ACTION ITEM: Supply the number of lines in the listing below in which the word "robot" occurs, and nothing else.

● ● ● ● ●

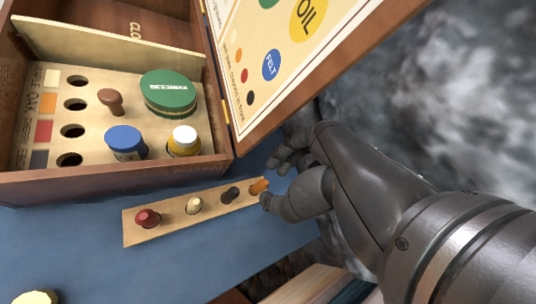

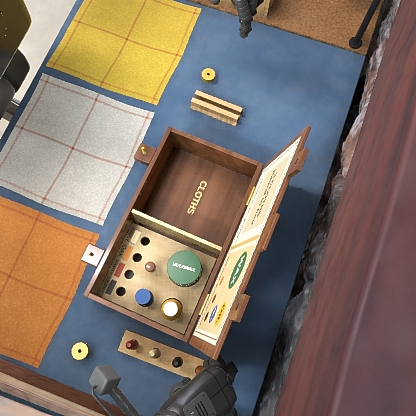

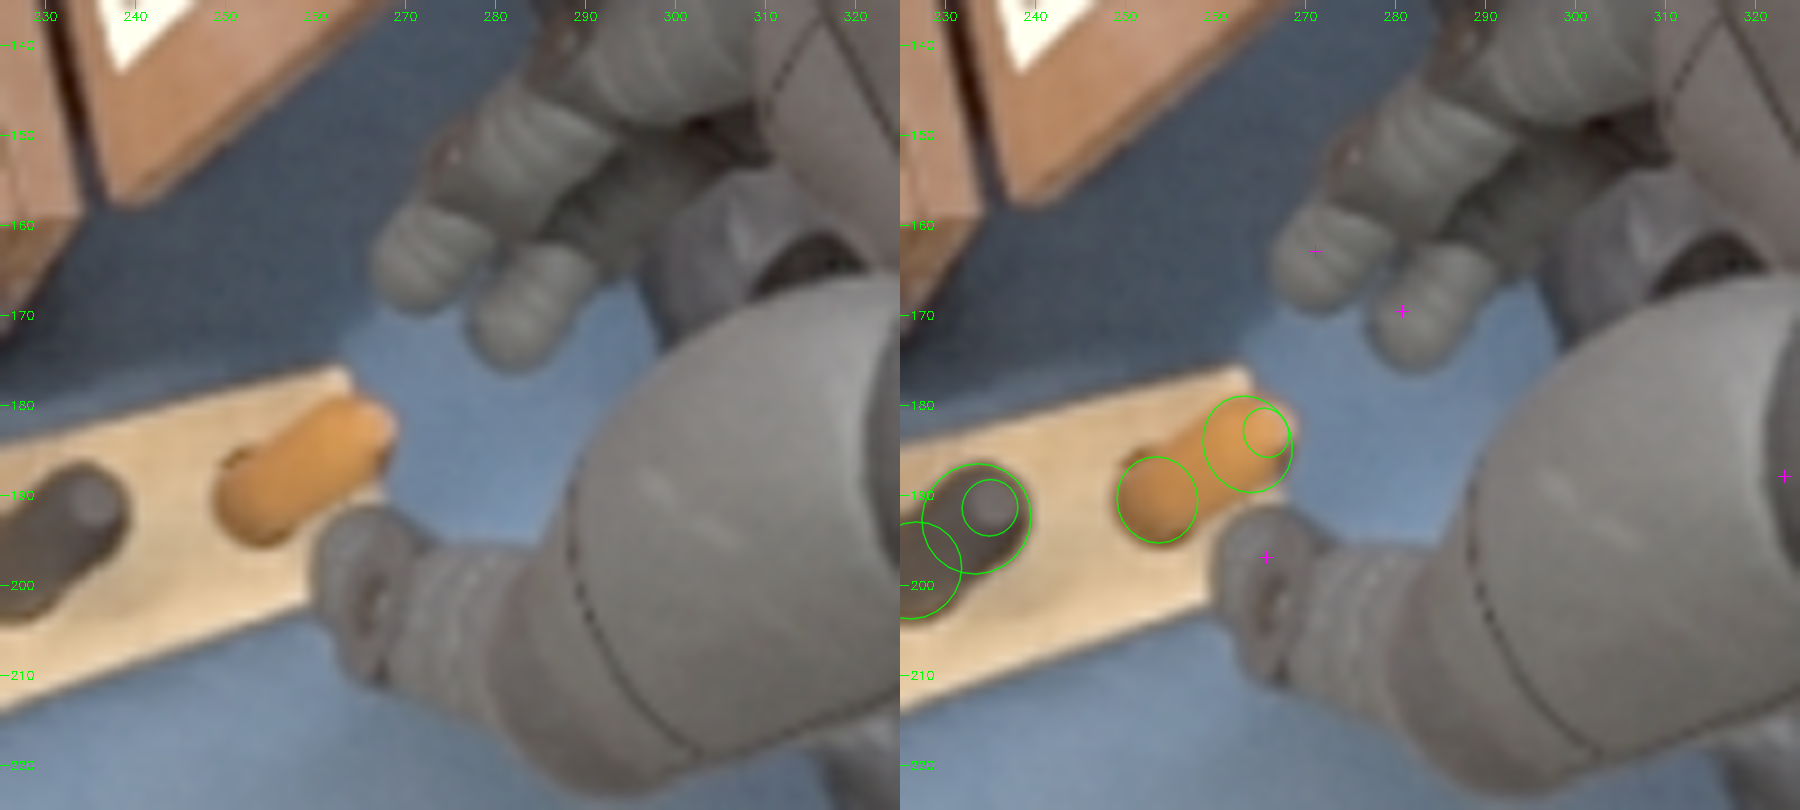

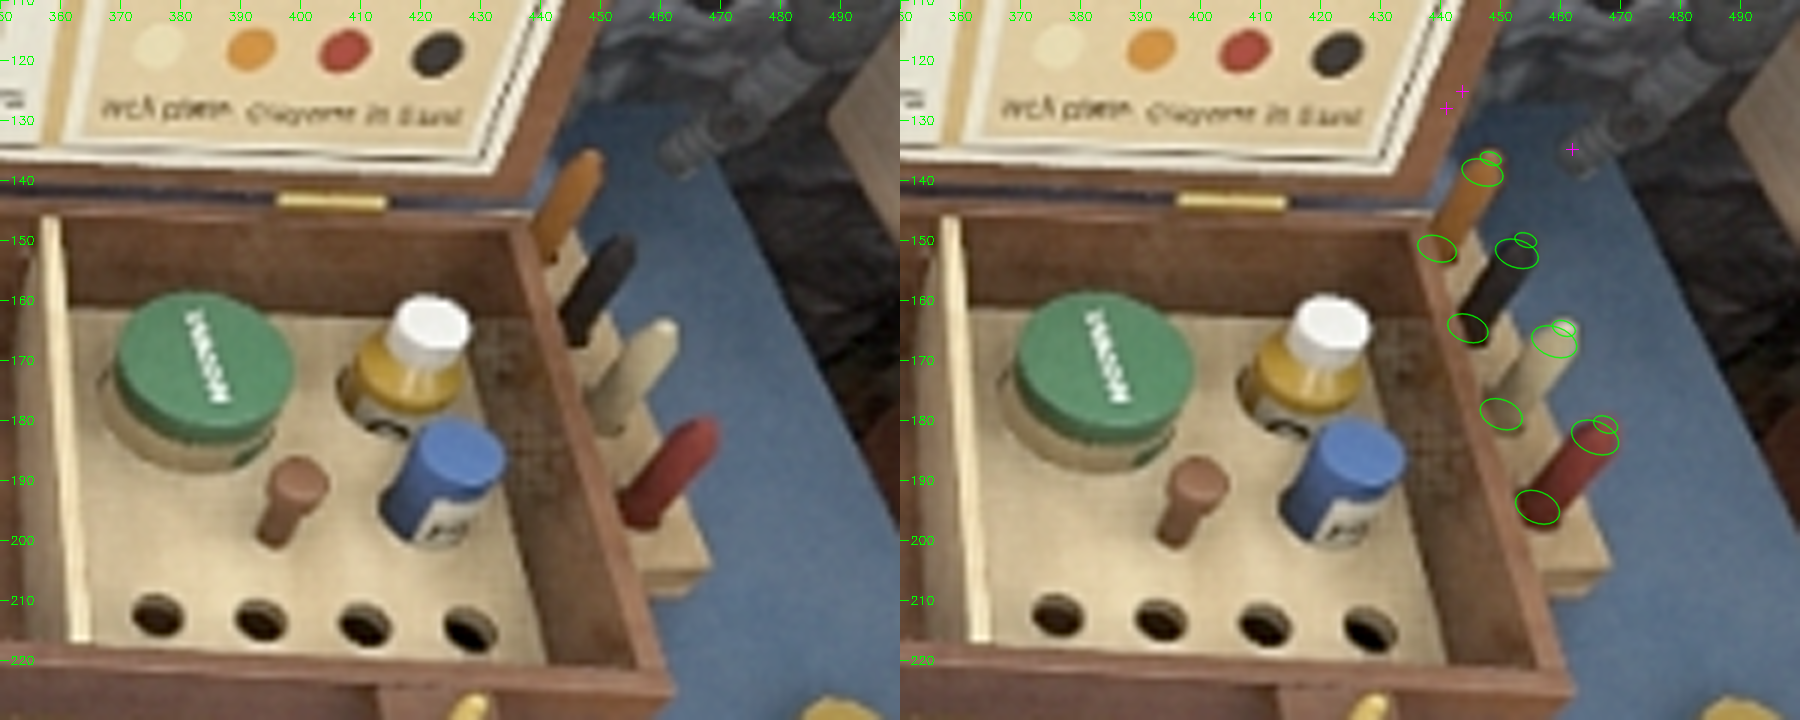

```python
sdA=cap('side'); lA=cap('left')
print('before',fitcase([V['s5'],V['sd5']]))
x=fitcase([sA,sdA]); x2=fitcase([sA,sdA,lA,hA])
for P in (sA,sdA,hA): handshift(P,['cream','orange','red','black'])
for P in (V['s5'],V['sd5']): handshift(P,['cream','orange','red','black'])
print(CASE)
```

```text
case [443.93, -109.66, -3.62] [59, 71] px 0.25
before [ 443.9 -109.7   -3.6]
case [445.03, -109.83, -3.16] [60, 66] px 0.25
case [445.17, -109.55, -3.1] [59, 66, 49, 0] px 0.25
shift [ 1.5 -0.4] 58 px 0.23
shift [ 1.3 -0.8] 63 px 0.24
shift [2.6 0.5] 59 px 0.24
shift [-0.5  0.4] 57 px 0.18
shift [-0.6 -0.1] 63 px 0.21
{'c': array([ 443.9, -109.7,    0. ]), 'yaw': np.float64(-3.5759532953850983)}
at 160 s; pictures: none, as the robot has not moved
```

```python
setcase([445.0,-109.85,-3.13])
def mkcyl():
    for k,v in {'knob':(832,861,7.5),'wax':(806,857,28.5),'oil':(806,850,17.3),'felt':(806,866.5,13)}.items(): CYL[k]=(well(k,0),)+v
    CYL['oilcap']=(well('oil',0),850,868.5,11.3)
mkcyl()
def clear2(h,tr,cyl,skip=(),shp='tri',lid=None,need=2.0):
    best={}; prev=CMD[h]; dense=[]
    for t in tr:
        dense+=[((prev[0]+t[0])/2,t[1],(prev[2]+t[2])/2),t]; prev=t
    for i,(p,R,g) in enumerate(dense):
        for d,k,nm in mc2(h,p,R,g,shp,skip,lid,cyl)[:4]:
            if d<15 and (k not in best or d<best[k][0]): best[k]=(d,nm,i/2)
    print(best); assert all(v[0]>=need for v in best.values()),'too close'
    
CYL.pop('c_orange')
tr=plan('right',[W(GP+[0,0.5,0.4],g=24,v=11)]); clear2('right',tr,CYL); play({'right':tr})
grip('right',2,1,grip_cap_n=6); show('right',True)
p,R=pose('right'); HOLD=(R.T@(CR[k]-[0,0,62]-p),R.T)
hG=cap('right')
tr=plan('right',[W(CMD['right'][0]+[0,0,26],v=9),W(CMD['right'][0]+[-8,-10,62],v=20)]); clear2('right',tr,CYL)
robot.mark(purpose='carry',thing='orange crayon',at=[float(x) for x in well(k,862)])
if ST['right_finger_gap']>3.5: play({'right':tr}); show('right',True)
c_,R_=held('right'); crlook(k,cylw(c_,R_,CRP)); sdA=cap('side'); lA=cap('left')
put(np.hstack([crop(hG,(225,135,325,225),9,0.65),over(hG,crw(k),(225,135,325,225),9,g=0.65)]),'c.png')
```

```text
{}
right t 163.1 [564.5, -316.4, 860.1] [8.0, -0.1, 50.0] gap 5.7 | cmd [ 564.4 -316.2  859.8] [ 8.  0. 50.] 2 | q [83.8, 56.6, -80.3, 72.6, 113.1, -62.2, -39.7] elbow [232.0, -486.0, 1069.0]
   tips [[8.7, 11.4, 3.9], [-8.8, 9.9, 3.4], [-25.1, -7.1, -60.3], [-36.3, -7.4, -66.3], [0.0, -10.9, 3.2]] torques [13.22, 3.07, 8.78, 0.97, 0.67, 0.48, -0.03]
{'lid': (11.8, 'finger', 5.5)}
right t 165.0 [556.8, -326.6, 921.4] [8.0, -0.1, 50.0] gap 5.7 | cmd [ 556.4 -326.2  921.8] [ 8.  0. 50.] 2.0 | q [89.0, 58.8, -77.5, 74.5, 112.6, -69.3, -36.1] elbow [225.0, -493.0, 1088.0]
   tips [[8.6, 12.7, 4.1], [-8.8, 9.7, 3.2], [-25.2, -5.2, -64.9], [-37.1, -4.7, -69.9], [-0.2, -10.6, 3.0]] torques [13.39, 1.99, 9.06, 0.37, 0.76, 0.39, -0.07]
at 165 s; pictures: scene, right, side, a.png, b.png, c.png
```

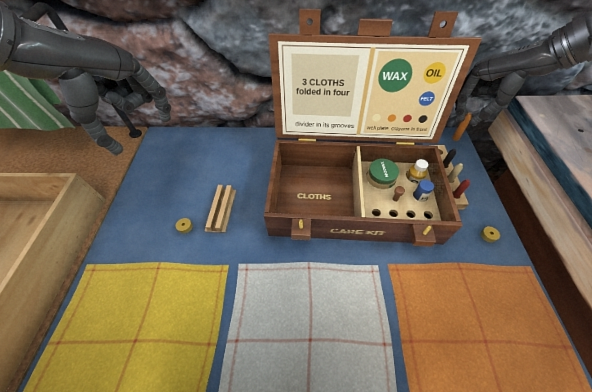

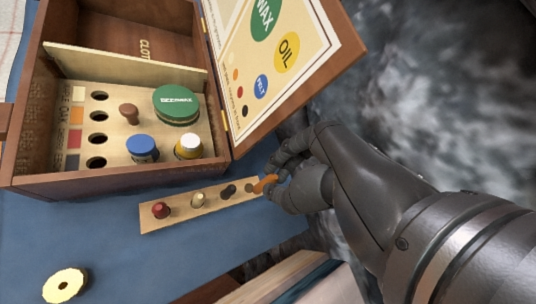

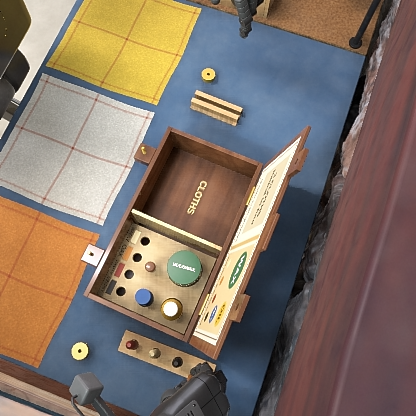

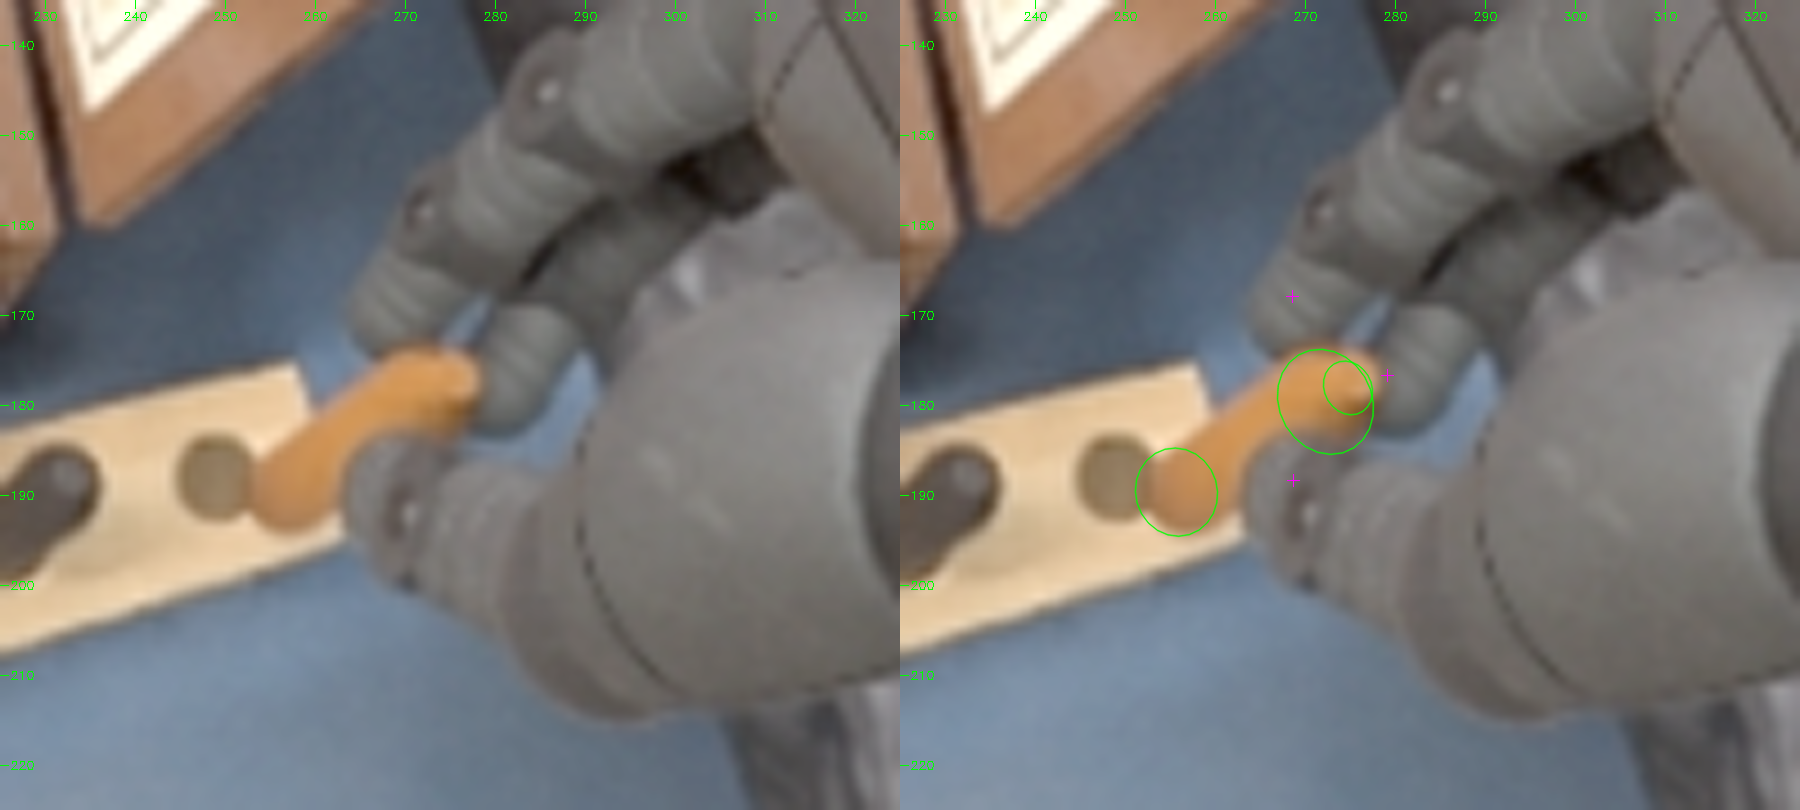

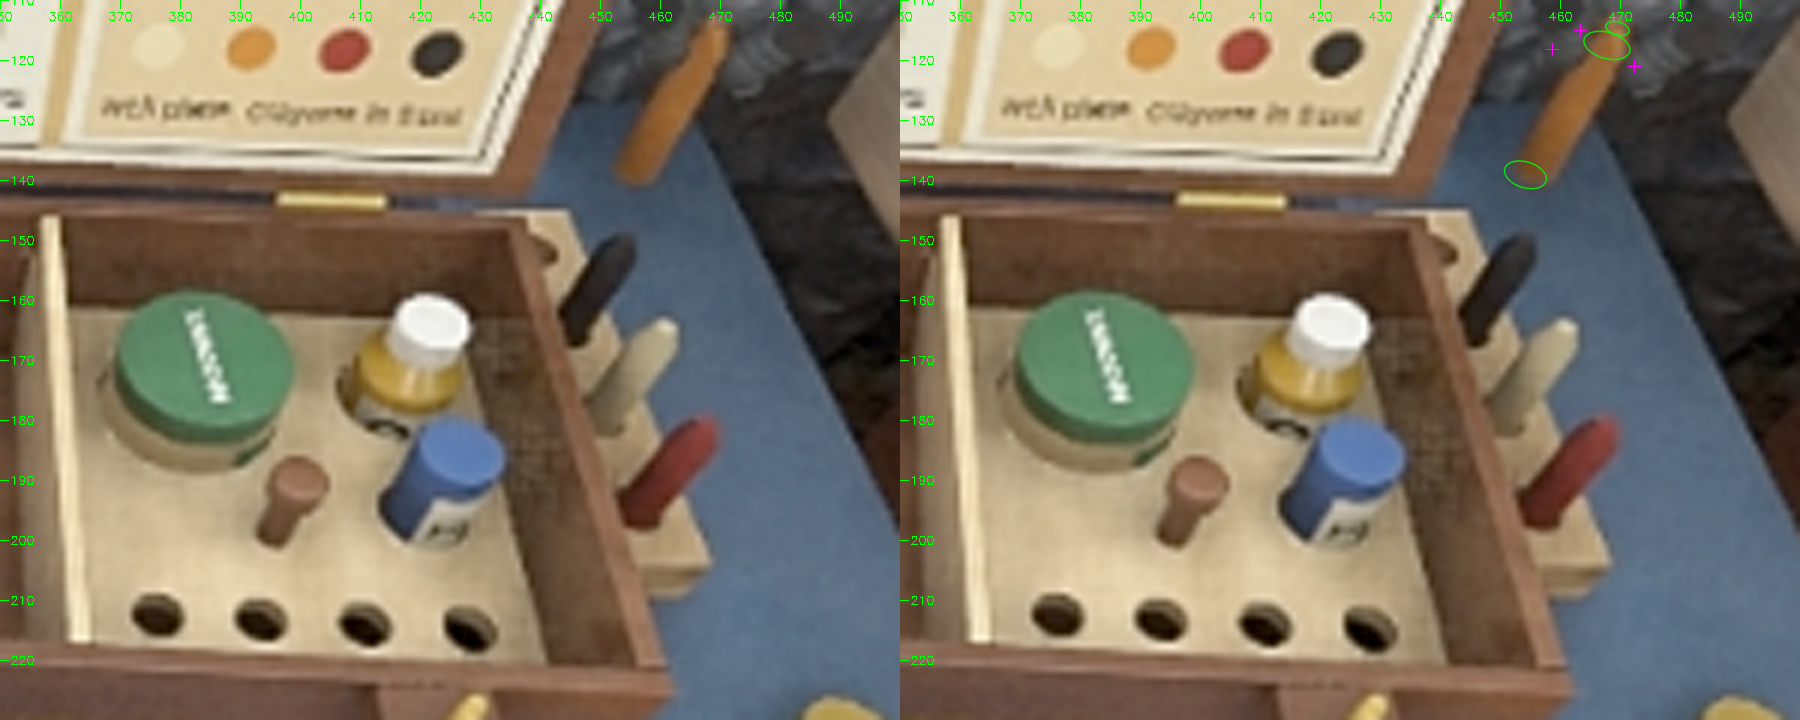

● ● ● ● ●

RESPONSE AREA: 2